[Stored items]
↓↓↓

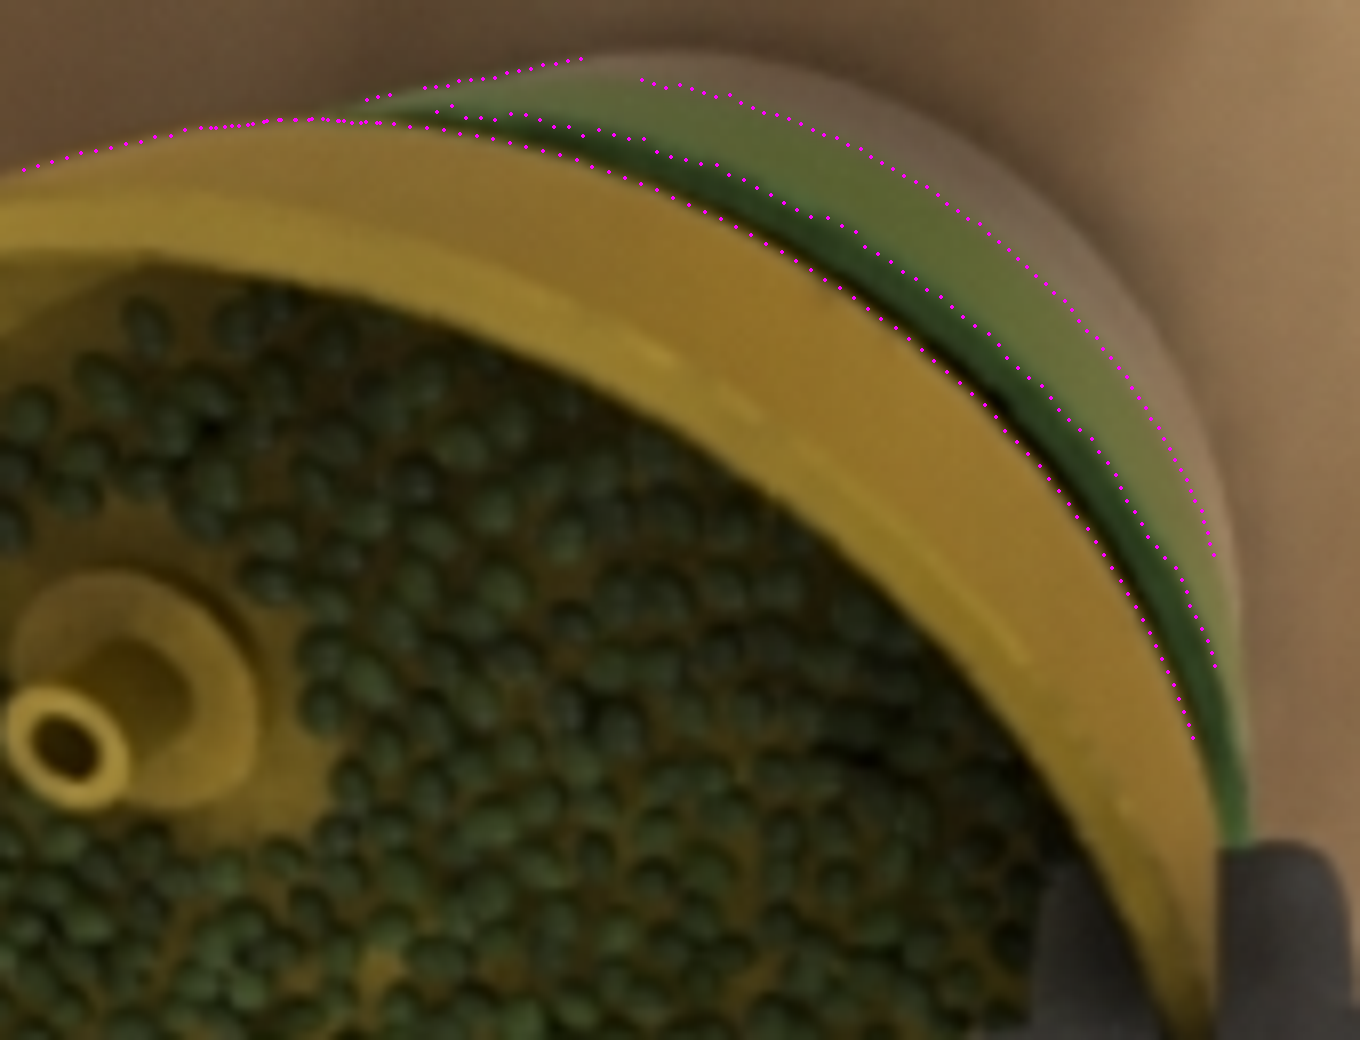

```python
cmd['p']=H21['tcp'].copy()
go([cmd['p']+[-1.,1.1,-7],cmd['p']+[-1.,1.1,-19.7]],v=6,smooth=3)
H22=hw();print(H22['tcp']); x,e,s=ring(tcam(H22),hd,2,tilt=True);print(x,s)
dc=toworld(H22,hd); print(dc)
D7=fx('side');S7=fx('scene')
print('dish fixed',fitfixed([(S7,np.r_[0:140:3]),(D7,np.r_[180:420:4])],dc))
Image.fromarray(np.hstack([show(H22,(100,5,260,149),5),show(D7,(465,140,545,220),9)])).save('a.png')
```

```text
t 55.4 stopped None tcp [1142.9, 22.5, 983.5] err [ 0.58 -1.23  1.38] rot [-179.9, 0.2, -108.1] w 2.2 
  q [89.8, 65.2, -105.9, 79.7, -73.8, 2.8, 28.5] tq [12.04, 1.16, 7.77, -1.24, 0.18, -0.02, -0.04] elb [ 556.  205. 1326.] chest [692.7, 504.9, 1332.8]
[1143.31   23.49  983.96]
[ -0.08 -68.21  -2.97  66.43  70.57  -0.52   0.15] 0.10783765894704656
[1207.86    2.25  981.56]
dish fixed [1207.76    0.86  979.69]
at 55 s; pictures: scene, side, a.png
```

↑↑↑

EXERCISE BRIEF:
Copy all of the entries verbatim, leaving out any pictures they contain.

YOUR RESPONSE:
```python
cmd['p']=H21['tcp'].copy()
go([cmd['p']+[-1.,1.1,-7],cmd['p']+[-1.,1.1,-19.7]],v=6,smooth=3)
H22=hw();print(H22['tcp']); x,e,s=ring(tcam(H22),hd,2,tilt=True);print(x,s)
dc=toworld(H22,hd); print(dc)
D7=fx('side');S7=fx('scene')
print('dish fixed',fitfixed([(S7,np.r_[0:140:3]),(D7,np.r_[180:420:4])],dc))
Image.fromarray(np.hstack([show(H22,(100,5,260,149),5),show(D7,(465,140,545,220),9)])).save('a.png')
```

```text
t 55.4 stopped None tcp [1142.9, 22.5, 983.5] err [ 0.58 -1.23  1.38] rot [-179.9, 0.2, -108.1] w 2.2 
  q [89.8, 65.2, -105.9, 79.7, -73.8, 2.8, 28.5] tq [12.04, 1.16, 7.77, -1.24, 0.18, -0.02, -0.04] elb [ 556.  205. 1326.] chest [692.7, 504.9, 1332.8]
[1143.31   23.49  983.96]
[ -0.08 -68.21  -2.97  66.43  70.57  -0.52   0.15] 0.10783765894704656
[1207.86    2.25  981.56]
dish fixed [1207.76    0.86  979.69]
at 55 s; pictures: scene, side, a.png
```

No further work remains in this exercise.